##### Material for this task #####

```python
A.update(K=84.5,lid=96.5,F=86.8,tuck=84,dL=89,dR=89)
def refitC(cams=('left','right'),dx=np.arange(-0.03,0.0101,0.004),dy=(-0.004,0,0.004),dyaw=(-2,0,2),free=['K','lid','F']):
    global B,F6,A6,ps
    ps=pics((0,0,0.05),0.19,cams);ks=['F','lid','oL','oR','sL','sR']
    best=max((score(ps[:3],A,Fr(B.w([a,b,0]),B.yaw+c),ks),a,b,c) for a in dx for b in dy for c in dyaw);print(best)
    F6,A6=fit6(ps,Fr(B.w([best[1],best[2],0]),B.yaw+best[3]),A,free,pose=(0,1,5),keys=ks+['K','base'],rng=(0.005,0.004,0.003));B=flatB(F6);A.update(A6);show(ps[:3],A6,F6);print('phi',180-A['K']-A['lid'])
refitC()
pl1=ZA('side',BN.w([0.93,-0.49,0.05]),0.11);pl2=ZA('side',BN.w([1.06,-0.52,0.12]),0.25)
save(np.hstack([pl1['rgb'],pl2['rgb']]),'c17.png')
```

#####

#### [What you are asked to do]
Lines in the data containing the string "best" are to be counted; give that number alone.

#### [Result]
2